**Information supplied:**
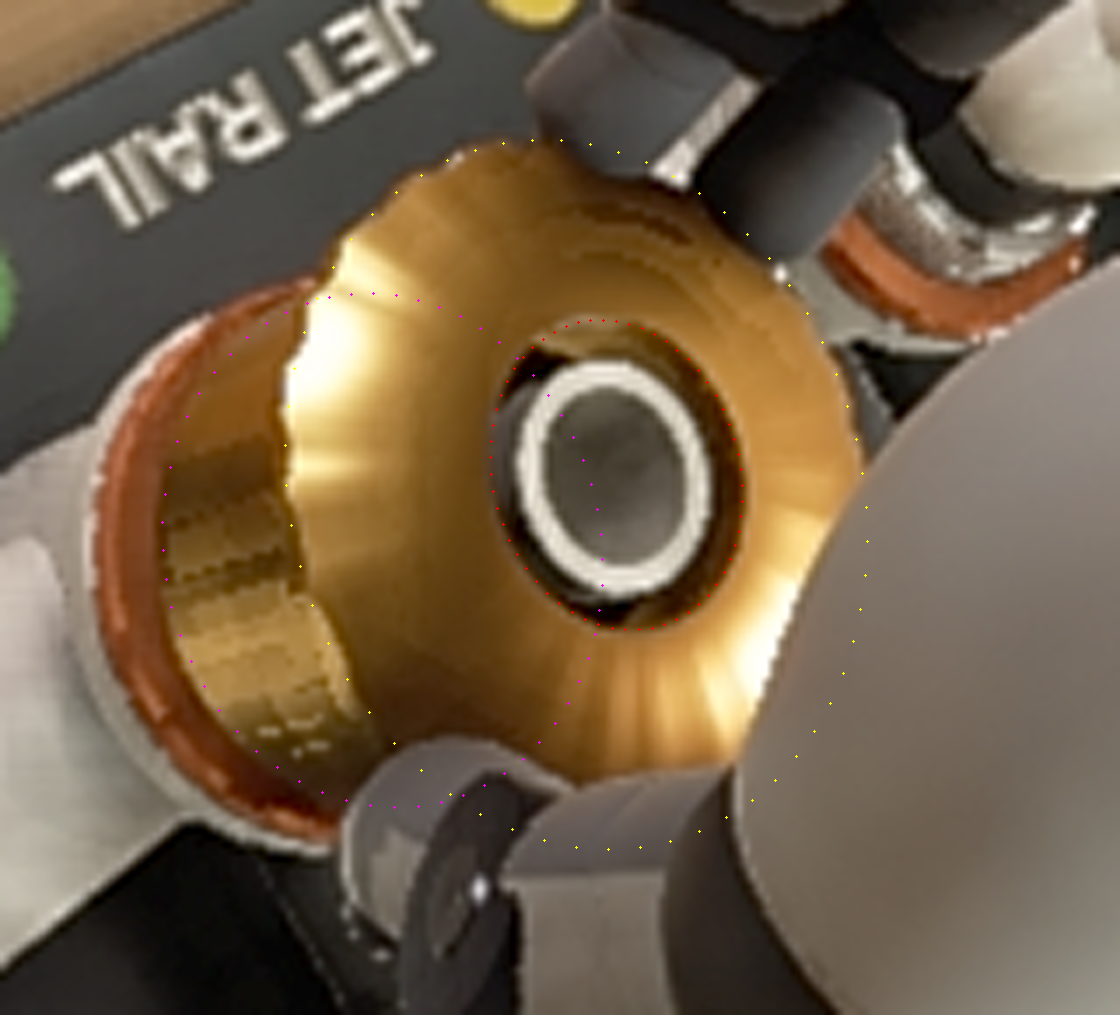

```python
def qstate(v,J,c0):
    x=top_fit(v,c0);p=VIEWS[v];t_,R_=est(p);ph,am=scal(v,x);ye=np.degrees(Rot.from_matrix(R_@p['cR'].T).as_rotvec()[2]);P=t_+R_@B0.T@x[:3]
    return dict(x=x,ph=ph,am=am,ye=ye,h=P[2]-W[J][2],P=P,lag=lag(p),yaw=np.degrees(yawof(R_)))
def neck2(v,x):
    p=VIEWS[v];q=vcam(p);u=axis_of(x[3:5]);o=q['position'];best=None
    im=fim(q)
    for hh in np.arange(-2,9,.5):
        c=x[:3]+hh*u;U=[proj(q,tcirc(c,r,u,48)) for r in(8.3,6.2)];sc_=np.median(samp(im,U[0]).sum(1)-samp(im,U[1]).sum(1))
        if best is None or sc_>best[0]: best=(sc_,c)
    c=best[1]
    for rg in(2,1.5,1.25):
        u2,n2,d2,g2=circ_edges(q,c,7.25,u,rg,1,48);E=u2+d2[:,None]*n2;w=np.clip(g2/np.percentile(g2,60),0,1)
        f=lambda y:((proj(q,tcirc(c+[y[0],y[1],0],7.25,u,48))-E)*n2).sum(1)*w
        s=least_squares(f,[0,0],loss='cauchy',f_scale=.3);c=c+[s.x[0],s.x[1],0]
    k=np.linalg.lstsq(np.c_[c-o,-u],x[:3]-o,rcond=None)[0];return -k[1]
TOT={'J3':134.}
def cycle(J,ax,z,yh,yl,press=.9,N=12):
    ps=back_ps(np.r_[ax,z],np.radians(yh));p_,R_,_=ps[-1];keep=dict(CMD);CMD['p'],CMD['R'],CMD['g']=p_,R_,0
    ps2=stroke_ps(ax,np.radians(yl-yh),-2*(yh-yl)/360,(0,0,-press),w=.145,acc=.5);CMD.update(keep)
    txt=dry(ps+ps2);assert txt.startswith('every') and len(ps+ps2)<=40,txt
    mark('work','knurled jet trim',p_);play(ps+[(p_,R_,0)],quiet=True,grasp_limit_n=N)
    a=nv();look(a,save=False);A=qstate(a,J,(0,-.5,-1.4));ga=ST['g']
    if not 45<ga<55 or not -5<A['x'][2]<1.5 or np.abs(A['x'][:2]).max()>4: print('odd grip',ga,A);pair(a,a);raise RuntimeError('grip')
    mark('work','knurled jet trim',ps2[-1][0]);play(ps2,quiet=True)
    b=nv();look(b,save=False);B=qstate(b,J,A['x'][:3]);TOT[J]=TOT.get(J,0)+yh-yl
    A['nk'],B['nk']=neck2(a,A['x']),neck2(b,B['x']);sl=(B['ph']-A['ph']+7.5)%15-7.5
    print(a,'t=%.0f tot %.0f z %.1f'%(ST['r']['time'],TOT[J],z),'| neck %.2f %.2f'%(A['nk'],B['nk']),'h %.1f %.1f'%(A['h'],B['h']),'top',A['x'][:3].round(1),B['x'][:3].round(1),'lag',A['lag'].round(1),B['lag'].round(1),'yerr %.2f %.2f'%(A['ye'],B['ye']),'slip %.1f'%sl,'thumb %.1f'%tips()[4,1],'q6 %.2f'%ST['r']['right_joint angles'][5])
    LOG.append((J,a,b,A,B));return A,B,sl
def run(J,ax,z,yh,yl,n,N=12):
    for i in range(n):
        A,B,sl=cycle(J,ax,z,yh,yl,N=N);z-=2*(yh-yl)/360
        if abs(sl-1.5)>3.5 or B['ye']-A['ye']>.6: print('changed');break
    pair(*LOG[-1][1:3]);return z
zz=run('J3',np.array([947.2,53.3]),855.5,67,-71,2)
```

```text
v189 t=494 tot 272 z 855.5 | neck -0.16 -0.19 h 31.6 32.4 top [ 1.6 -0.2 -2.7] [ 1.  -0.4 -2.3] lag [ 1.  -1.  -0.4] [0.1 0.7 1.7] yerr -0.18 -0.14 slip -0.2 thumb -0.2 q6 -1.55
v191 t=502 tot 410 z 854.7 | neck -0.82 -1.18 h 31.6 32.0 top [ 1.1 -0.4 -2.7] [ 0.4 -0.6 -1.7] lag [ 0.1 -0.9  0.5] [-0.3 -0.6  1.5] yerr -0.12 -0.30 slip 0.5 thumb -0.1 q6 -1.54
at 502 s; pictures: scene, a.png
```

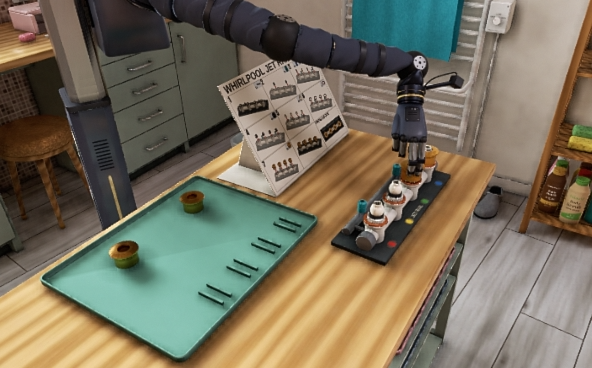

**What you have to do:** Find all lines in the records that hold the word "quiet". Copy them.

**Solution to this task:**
    mark('work','knurled jet trim',p_);play(ps+[(p_,R_,0)],quiet=True,grasp_limit_n=N)
    mark('work','knurled jet trim',ps2[-1][0]);play(ps2,quiet=True)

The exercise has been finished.